At midday that day, 1st May, we drove in several separate groups to the headquarters building that had been provided in northern Neustadt for the northern OKW group in a naval barracks where there was space for everybody to work, and where a complete signals network had been installed. I expected to find Grand-Admiral Dönitz there, but I was disappointed: he had set up headquarters with his staff at a naval hostel near Plön. I drove out of Neustadt alone to see him: it was about an hour’s drive away.
At Plön, the Grand-Admiral was in the middle of a conference with Field-Marshal Busch, who was commander of the coastal front from about Kiel right down to Holland as far as I recall. Apart from Busch, I met Himmler there as well; he had tried to join forces with Dönitz there. I have no idea what his real intentions were, but it seemed that he wanted to place himself at our disposal for further duties and brief himself on the situation.
Towards evening, Field-Marshal von Greim called on Dönitz in Plön with his chief pilot, Hanna Reitsch. He had postponed his flight to southern Germany for a day to discuss with Dönitz any requests the navy had to make of the air force. From Hanna Reitsch I learned that SS Lieutenant-General Fegelein had been shot on the Führer’s orders, after he had been arrested by a police patrol, drunk and in civilian clothes, in a Berlin night-club.
I had a lengthy conversation with Dönitz about the hopeless situation. He showed me a signal from Borm
ann, to the effect that according to his testament, the Führer had designated Dönitz as his successor, and that an officer with the testament itself was on his way out to us by plane. I realised at once that my signal from Dobbin on the night of 29th to 30th April had removed any doubts the Führer might still have entertained about the hopelessness of his position, and that the testament, and Bormann’s advance notice of it to Dönitz, had been the consequence.
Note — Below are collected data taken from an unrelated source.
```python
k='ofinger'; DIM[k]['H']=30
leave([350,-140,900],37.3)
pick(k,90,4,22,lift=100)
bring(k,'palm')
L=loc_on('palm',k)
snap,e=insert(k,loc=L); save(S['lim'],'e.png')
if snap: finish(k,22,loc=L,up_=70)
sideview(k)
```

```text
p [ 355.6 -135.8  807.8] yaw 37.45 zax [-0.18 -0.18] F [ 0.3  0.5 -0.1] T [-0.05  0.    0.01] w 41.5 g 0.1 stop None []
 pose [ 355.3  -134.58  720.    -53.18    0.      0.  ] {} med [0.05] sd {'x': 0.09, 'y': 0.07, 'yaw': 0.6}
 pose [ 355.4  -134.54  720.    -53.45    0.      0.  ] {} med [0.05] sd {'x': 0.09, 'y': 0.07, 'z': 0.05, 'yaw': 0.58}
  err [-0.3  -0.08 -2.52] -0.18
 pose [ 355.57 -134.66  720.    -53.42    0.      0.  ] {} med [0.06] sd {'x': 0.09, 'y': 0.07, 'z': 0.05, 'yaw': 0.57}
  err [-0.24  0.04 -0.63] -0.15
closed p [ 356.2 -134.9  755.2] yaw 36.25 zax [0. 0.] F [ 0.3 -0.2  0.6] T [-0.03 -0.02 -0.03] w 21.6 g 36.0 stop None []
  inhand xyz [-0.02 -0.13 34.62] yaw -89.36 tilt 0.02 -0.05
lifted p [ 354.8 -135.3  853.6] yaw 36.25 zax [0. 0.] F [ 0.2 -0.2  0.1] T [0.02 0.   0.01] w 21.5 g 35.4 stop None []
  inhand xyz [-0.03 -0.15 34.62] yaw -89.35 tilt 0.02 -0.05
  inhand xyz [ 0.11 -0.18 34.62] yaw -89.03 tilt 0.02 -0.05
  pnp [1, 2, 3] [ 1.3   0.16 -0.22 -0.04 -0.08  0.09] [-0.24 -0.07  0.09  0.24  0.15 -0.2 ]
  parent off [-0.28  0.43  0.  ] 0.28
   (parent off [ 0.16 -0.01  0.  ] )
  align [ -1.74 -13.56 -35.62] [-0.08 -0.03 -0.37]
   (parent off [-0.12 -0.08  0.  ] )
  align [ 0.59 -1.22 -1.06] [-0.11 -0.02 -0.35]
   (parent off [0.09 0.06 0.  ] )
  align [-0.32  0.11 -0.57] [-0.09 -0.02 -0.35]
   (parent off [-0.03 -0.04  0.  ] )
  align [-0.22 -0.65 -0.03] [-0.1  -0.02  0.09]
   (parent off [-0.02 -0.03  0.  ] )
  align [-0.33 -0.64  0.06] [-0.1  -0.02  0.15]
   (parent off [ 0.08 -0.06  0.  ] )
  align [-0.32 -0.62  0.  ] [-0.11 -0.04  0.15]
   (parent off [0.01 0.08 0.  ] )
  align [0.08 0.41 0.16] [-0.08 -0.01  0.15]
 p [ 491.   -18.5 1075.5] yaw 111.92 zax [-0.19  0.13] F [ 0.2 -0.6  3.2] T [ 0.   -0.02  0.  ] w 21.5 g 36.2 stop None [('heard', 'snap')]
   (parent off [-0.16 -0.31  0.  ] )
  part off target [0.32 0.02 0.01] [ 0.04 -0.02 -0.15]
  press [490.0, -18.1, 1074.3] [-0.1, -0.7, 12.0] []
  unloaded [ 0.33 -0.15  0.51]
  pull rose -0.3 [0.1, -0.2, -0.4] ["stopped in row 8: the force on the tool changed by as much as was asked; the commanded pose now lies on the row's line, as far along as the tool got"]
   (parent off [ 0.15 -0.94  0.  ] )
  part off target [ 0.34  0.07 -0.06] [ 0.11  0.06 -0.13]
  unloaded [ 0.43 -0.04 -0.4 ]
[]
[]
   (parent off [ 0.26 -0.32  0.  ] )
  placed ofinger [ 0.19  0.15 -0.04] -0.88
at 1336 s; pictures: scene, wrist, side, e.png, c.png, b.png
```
Both of us were convinced that in Berlin the final scene could come at any moment, although Field-Marshal Greim judged the progress of the Battle for Berlin considerably more favourably, from what he had personally seen and heard in Berlin up to the evening of the 28th. Deeply disturbed, I drove back to Neustadt, being unfortunately badly delayed on the way by several heavy British air raids on the villages around the naval headquarters just before dusk. I was terribly worried that my signal might have drawn too black a picture, with the result that the wrong conclusions had been drawn. But I finally accepted that it would have been irresponsible to varnish over the unpalatable truth; my frank signal had been the only correct course of action. Jodl expressed the same opinion when I talked things over with him upon my return and told him all that I had learned at Dönitz’s headquarters.
During that same night, 1st to 2nd May, I was telephoned by Dönitz to come for an interview with him at eight o’clock that morning; I accordingly left Neustadt in good time. Dönitz received me at once, and privately showed me two new signals:
(a) from Goebbels with a list of members of the new Reich Cabinet, allegedly drawn up by the Führer, in which Goebbels was to be ‘Reich Chancellor’. It began with the words, ‘Führer deceased yesterday, 3.30 p.m. . . .’
(b) from Bormann, that the case in question had occurred, and Dönitz thus took over as successor.
So that was it! Goebbels’ wording made it obvious that Hitler had taken his own life, otherwise it would certainly have read, ‘killed in action’ and not ‘deceased’. The testament, which was supposed to have been flown out to us by an officer, had not arrived.